Um dos méritos desta crise será tornar claro a necessidade de inverter rapidamente todo o processo de privatizações. As nacionalizações não podem apenas servir para que sejam os contribuintes a pagar as consequências de uma gestão capitalista ruinosa, de que é também exemplo o Fundo de Garantia de 20 mil milhões de euros, criado pelo governo à custa do Estado para assegurar à banca o pagamento dos empréstimos que esta tenha de fazer, o que revela a fragilização clara da banca fruto da gestão capitalista.

Como contrapartida de uma política que não preparou nem o País nem os portugueses para a crise, afinal o que é que este governo tem para oferecer aos portugueses: apenas a redução não durável do défice orçamental para 2,2% feita ainda por cima num período em que a economia portuguesa estava mergulhada numa prolongada crise, o que deixou o País mais atrasado, fragilizado e desarmado perante uma globalização selvagem dominada pelo capital financeiro».

Termino citando Karl Marx, que deve rebolar-se de gozo lá no sítio onde estiver: «A superprodução é especificamente condicionada pela lei geral da produção de capital: produzir até ao limite estabelecido pelas forças produtivas, o que quer dizer explorar a quantidade máxima de trabalho com o montante de capital dado, sem qualquer consideração pelos limites reais do mercado ou as necessidades suportadas pela capacidade para pagar».

E como dissemos aqui há oito dias, as crises de superprodução estoiram quando os trabalhadores já não podem mais permitir-se comprar toda a multidão de bens que os capitalistas os levaram a produzir. A superprodução conduz a mercados saturados, os quais por sua vez levam a uma queda da taxa de lucro para os capitalistas. Confrontados com uma queda da taxa de lucro, a classe capitalista responde com cortes de salários e despedimentos maciços num esforço para cortar custos.

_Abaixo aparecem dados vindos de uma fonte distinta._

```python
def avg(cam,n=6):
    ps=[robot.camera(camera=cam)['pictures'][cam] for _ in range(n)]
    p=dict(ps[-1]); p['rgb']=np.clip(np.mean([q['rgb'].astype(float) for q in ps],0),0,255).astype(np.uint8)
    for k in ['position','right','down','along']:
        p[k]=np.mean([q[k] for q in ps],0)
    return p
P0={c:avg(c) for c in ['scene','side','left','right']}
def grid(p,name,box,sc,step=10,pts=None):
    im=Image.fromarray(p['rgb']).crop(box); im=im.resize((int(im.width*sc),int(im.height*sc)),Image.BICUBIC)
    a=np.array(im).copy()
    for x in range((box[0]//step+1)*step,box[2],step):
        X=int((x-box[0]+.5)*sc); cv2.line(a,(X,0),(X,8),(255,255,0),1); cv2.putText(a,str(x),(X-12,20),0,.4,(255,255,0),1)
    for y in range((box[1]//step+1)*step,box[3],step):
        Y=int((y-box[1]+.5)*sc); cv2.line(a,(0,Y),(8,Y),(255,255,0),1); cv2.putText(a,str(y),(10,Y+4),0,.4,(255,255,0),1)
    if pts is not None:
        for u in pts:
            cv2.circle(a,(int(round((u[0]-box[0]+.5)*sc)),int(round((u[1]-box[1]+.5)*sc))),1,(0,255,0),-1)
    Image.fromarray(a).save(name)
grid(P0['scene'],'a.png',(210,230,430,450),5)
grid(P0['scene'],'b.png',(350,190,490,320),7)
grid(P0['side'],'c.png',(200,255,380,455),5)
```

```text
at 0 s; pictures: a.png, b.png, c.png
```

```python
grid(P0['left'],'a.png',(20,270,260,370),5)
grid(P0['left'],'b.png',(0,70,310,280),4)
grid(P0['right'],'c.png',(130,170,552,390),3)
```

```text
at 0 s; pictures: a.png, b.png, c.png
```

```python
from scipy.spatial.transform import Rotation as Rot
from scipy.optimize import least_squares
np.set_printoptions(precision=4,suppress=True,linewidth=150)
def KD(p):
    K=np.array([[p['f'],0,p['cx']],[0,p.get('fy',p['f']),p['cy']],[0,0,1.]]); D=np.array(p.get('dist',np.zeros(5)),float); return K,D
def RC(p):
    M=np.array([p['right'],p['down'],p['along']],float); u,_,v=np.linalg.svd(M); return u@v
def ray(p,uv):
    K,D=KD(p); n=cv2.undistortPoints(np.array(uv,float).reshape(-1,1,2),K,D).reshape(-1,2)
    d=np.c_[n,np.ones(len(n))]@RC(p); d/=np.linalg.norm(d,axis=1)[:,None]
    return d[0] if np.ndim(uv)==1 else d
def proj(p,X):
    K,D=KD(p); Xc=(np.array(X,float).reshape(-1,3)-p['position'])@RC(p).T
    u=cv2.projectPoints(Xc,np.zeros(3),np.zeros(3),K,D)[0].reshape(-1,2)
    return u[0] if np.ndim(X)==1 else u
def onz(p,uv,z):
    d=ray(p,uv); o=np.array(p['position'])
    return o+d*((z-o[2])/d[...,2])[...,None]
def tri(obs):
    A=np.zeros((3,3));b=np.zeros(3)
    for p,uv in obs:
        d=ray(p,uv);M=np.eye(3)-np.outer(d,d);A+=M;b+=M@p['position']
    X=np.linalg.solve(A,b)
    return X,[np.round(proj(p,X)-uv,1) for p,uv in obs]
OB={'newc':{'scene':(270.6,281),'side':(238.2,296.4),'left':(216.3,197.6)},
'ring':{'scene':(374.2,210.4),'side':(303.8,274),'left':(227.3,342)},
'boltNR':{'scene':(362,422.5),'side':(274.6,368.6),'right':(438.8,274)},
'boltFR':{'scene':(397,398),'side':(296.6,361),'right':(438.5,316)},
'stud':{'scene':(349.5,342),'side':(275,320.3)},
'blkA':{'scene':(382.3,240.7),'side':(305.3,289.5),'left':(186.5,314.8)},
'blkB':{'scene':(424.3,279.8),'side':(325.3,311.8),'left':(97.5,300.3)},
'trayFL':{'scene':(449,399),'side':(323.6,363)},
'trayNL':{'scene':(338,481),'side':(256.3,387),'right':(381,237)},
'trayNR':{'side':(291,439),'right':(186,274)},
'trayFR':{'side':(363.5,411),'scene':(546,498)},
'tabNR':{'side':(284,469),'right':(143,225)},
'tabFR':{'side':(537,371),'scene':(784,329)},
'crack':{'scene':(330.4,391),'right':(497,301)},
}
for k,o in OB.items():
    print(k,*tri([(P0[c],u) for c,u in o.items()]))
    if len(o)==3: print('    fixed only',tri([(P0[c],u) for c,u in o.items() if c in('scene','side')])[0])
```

Estes factores são hoje evidentes com os mercados de habitação por todo o globo abarrotados com milhões de casas não vendidas (e milhões de seres humanos sem casa ou a viver em casas miseráveis) lucros em hemorragia contínua para fora dos bancos e corporações, despedimentos e cortes salariais a continuarem sem pausa.

A crise tem uma causa: chama-se capitalismo. Os factos, esses, são a prova.

Só falta condenarem-se, de uma vez por todas, os criminosos.


Lida nas “Provocações” da Rádio Baía em 15/10/2008.